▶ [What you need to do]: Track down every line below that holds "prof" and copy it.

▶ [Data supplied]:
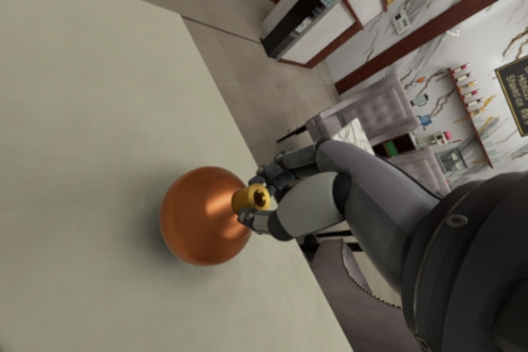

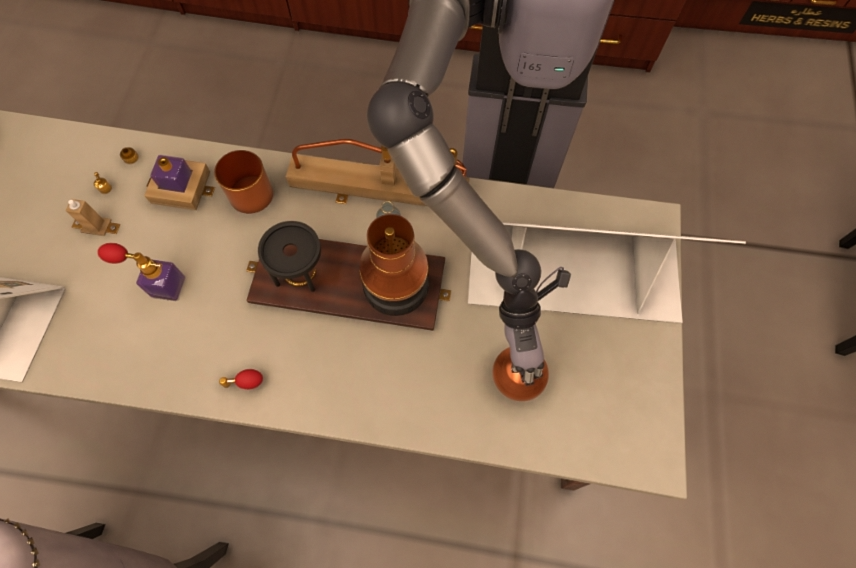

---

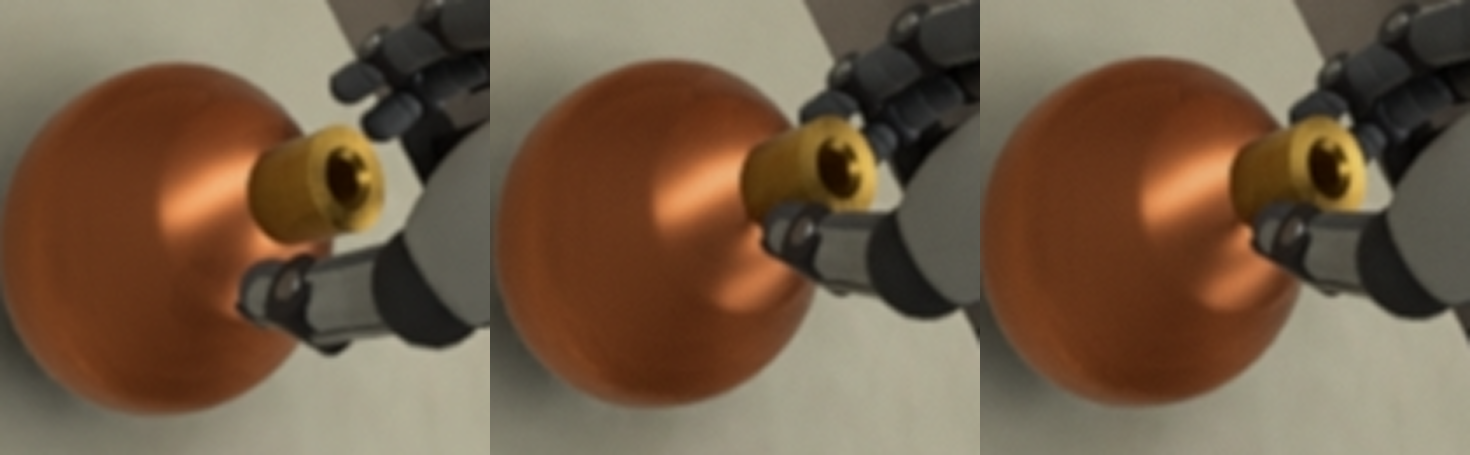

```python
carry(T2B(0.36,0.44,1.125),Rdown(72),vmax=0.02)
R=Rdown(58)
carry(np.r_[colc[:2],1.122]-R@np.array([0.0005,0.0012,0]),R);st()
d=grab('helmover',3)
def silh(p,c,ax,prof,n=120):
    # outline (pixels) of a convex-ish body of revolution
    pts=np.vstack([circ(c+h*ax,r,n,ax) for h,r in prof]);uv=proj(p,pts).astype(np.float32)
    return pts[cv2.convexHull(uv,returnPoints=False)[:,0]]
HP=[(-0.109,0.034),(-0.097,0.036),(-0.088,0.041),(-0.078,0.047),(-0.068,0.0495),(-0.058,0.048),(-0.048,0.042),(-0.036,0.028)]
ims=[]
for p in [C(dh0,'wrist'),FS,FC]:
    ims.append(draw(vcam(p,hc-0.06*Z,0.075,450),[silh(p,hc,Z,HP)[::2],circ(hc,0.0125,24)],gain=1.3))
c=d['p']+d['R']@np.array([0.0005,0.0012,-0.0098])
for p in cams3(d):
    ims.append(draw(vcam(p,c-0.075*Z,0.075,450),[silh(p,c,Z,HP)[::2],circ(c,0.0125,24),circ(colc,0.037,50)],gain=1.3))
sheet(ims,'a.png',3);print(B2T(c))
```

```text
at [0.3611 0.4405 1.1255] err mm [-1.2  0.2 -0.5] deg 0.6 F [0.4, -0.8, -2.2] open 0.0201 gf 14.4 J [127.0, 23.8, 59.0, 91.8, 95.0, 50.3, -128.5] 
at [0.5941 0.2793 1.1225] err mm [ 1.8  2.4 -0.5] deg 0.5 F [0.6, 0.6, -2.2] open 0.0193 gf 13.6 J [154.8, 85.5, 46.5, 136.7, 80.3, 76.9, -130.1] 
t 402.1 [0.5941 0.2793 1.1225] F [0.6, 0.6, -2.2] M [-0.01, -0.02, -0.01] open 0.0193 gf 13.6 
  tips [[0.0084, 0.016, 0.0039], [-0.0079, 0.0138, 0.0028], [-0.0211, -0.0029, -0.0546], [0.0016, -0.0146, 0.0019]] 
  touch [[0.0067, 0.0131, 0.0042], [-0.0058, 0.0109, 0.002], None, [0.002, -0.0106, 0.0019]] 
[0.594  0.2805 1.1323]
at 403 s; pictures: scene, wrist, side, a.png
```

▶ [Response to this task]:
def silh(p,c,ax,prof,n=120):
    pts=np.vstack([circ(c+h*ax,r,n,ax) for h,r in prof]);uv=proj(p,pts).astype(np.float32)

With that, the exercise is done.